Les états généraux, une idée qui fera son chemin.

Les Français viennent de sélectionner les deux candidats du second tour de la présidentielle 2017, Emmanuel Macron et Marine Le Pen. Selon toute vraisemblance, le fondateur du mouvement En Marche! sera élu dans deux semaines président de la République française, avec environ 60% des voix.

Mais il est à craindre qu’à l’image de François Hollande, élu par de nombreux électeurs surtout pour faire barrage à Nicolas Sarkozy, Emmanuel Macron soit élu pour faire barrage à Marine Le Pen. Et qu’il soit, lui aussi, un “président par défaut” pour un grand nombre d’électeurs. Sans compter tous ceux qui vont s’abstenir, notamment les partisans de Jean-Luc Mélenchon.

Le risque d’un pays difficilement gouvernable.

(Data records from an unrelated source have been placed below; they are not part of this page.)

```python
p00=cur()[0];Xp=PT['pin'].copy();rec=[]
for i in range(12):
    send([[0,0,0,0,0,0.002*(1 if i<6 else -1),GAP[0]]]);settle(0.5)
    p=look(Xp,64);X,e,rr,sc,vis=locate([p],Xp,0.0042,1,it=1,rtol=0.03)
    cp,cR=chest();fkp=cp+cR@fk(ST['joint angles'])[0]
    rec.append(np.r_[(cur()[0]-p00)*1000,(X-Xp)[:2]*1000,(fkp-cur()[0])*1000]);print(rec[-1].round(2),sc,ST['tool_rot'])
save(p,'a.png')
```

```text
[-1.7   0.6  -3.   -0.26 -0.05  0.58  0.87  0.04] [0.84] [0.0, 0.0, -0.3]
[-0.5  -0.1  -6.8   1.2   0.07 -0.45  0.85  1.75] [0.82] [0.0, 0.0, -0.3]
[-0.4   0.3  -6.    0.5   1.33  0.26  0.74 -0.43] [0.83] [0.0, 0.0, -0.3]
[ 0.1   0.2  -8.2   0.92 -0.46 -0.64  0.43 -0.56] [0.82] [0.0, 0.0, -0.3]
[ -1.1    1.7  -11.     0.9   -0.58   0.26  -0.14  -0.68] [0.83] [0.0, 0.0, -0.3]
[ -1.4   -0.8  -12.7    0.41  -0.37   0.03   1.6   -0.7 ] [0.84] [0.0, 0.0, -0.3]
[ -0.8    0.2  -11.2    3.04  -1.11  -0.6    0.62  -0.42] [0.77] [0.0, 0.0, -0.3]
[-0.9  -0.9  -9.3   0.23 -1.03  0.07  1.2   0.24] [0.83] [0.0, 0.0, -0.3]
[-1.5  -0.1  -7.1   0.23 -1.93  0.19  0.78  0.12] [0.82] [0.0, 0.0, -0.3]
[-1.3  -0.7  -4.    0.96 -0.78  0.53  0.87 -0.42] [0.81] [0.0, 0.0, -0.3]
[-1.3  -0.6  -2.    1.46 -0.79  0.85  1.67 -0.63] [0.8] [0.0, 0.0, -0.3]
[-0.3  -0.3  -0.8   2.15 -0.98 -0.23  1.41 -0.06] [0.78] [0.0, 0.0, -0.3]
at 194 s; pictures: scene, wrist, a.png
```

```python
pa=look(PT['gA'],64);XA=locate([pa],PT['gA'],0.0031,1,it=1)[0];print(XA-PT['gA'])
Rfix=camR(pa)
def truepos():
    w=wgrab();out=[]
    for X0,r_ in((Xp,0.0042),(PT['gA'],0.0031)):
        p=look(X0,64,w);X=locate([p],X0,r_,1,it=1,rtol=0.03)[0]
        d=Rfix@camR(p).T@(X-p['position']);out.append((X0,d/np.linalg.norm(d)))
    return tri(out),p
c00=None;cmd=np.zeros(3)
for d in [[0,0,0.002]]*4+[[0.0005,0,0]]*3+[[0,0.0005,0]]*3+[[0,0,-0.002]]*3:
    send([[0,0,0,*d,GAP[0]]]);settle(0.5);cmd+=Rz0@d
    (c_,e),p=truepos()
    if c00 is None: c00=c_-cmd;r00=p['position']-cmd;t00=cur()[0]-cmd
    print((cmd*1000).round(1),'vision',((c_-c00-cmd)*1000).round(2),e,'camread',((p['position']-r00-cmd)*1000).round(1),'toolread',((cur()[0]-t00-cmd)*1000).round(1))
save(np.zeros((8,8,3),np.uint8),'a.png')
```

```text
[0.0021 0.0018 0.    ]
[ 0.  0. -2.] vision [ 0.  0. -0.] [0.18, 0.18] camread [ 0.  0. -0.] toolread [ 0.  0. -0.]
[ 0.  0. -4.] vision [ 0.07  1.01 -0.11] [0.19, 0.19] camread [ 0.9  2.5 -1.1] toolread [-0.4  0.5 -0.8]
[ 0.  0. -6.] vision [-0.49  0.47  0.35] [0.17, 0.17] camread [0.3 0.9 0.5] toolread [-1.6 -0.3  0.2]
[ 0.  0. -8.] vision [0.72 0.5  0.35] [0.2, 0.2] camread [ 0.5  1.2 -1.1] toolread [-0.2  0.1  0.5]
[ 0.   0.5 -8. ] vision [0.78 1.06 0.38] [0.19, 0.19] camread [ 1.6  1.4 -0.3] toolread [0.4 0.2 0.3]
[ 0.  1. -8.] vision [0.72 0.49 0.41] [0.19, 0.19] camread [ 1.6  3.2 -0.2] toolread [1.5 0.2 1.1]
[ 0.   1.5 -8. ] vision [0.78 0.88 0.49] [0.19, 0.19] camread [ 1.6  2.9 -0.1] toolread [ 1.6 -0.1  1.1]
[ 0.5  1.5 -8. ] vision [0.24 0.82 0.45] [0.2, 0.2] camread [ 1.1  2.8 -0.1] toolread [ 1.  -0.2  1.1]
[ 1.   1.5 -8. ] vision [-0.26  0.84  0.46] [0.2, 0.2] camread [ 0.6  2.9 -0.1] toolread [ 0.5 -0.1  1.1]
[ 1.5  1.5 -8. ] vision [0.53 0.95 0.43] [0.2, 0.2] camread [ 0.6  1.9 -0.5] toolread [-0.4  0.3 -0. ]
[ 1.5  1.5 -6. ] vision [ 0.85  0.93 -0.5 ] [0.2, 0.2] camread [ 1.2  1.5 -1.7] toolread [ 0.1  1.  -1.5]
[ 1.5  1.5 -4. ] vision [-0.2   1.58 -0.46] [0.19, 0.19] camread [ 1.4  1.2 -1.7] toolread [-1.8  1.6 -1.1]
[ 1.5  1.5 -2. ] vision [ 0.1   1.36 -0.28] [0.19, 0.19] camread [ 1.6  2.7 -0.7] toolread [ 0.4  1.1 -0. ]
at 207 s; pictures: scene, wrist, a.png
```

Dimanche 7 mai prochain au soir, la France pourrait bien être plus divisée que jamais si Emmanuel Macron ne parvient pas à convaincre un grand nombre de Français à se rassembler autour de lui et de son programme et non seulement d’empêcher la victoire du Front national. Le risque est grand qu’après quelques semaines, voire quelques mois d'”état de grâce”, la fronde s’organise contre lui. En proie à de fortes tensions, le pays deviendrait difficilement  ingouvernable. Au vrai, c’est tout le système politique de représentation qui pose problème.

Convaincus que nous n’avons rien trouvé de mieux depuis des lustres, nous refusons d’imaginer un autre modèle d’organisation de la cité. Et nous répétons à satiété que si les femmes et hommes politiques font des promesses qu’ils ne tiennent pas, c’est fort regrettable mais nous n’y pouvons rien. Vraiment?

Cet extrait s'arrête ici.